Recycled oceanic crust in the form of pyroxenite contributing to the Cenozoic continental basalts in central Asia: new perspectives from olivine chemistry and whole-rock B–Mo isotopes

Abstract

Cenozoic continental basalts are widespread in central Asia. To explore their source nature and petrogenesis, this study presents an integrated study of olivine chemistry, bulk-rock 40Ar/39Ar age and geochemistry as well as Sr–Nd–Pb–B–Mo isotopes for the Miocene (ca. 15.5 Ma) Halaqiaola basalts in the Chinese Altai, central Asia. The Halaqiaola basalts mostly have basanite compositions with high total alkali (Na2O + K2O = 6.89–8.01 wt%) contents and high K2O/Na2O (0.87–1.39) ratios. Compared with partial melting products of mantle peridotite, the basaltic samples possess lower CaO and CaO/Al2O3 but higher TiO2, Zn/Mn and Zn/Fe values. Meanwhile, olivine phenocrysts from these basalts are characterized by lower Ca, Ni and Mn contents but higher Fe/Mn ratios than their counterparts in the peridotitic melts, suggesting a pyroxenite-rich source. Moreover, these rocks show OIB-like trace element patterns (e.g., spikes of Ba, Sr, Nb and Ta and troughs of Th and U), and constant Nd but variable Sr and EM1-like Pb isotopic compositions, and yield light δ11B (– 11.0 to – 8.1‰) and δ98Mo (– 0.40 to – 0.06‰) values.
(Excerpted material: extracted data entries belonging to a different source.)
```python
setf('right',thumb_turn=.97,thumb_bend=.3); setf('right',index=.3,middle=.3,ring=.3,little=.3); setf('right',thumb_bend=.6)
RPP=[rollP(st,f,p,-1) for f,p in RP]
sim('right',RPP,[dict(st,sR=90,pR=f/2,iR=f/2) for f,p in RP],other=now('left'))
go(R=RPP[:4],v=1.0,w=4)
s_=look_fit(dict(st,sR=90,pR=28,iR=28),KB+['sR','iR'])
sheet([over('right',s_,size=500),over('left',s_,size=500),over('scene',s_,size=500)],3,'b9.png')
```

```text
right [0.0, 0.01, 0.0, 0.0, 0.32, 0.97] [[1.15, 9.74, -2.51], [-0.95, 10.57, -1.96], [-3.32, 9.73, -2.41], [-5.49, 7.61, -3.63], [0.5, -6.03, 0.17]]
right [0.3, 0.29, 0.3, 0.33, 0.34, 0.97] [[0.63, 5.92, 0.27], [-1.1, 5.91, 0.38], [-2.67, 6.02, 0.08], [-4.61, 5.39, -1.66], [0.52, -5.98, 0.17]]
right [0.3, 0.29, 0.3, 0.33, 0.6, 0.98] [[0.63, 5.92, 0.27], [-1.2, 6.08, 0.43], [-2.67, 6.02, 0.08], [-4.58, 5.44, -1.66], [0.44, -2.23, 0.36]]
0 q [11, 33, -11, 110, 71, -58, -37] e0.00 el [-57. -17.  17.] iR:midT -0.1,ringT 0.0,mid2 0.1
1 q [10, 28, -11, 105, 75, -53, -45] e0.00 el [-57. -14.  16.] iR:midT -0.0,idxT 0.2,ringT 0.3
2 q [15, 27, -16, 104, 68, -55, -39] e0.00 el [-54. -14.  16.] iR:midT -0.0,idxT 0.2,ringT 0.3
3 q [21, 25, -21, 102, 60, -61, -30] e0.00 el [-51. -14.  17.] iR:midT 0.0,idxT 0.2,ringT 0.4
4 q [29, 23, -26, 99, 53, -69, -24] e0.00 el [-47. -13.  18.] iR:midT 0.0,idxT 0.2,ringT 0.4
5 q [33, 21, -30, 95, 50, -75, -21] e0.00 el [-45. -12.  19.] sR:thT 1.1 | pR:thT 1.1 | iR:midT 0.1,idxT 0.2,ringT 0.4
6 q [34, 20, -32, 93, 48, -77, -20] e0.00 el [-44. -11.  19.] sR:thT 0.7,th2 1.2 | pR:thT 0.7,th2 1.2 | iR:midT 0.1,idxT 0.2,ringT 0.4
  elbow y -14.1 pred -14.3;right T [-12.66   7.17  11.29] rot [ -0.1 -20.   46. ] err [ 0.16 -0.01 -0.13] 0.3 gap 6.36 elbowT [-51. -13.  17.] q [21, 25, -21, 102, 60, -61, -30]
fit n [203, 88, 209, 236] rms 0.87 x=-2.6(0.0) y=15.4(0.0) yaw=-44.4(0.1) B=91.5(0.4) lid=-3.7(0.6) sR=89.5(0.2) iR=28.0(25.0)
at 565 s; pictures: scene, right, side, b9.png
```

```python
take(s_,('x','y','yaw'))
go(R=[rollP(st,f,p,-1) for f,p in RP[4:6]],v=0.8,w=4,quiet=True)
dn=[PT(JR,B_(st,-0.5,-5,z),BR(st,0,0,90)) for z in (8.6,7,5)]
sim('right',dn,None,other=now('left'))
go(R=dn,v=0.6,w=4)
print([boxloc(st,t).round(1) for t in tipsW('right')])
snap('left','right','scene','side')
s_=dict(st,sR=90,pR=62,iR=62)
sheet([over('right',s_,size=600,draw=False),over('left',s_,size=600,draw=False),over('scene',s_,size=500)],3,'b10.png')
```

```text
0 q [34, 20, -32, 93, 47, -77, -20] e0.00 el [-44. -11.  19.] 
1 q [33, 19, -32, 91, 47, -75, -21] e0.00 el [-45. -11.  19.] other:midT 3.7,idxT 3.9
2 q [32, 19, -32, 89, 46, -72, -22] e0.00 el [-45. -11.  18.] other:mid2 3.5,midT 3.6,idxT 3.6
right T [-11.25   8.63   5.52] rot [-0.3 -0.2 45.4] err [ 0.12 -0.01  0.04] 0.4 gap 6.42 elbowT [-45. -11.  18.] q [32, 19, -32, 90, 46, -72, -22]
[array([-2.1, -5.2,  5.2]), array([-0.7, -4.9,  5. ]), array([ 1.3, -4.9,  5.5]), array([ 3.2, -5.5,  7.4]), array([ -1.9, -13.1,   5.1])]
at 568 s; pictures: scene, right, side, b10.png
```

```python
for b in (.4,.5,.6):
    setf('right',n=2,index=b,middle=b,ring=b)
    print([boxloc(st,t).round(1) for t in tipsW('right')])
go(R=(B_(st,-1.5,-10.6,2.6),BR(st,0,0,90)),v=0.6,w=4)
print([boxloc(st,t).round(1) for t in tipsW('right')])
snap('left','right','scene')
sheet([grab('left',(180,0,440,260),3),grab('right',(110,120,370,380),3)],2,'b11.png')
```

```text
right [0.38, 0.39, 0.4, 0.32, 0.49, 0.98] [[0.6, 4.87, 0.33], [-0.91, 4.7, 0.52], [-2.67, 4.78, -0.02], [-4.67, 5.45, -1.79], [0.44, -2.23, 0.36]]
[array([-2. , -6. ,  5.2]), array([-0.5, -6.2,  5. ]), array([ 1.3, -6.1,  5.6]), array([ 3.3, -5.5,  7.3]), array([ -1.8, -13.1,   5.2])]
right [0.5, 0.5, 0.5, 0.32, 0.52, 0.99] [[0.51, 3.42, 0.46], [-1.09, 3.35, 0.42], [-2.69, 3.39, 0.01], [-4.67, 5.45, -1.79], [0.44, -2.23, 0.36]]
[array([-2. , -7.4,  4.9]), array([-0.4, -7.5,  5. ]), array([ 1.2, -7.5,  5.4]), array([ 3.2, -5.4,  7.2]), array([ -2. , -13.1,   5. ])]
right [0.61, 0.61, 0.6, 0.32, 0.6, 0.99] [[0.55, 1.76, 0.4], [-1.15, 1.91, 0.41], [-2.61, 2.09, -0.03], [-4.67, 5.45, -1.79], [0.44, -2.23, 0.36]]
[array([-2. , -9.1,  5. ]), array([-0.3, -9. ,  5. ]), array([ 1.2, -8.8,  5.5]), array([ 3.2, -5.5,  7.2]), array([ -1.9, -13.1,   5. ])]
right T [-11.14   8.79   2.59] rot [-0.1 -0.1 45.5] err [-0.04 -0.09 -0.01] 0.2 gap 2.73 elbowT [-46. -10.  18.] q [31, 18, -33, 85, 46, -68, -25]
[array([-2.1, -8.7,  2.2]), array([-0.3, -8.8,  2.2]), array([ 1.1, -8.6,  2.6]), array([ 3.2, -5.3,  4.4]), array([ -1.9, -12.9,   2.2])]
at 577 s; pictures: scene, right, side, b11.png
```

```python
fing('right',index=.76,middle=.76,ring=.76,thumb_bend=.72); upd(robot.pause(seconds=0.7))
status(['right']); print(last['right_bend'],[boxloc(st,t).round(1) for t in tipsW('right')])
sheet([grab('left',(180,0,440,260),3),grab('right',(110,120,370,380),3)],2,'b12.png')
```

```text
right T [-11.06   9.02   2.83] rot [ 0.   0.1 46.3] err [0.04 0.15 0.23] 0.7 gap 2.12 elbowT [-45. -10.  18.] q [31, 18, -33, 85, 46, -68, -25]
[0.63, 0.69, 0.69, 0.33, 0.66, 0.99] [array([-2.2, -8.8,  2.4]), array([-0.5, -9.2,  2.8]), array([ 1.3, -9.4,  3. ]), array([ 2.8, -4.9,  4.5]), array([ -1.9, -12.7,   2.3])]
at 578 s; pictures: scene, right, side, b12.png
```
The above geochemical data suggest that secondary pyroxenite was likely produced by reaction of recycled oceanic crust with its ambient peridotite and subsequently became the main source for the basanite. Furthermore, their light and variable δ98Mo values probably reflect that recycled oceanic crust involved in such pyroxenite was altered with different degrees. In combination with available data from adjacent regions, we propose that the far-field effect of India–Eurasia collision was the first-order factor for the upwelling of dispersive asthenospheric mantle beneath central Asia, subsequent melting of which gave rise to the widespread Cenozoic volcanism.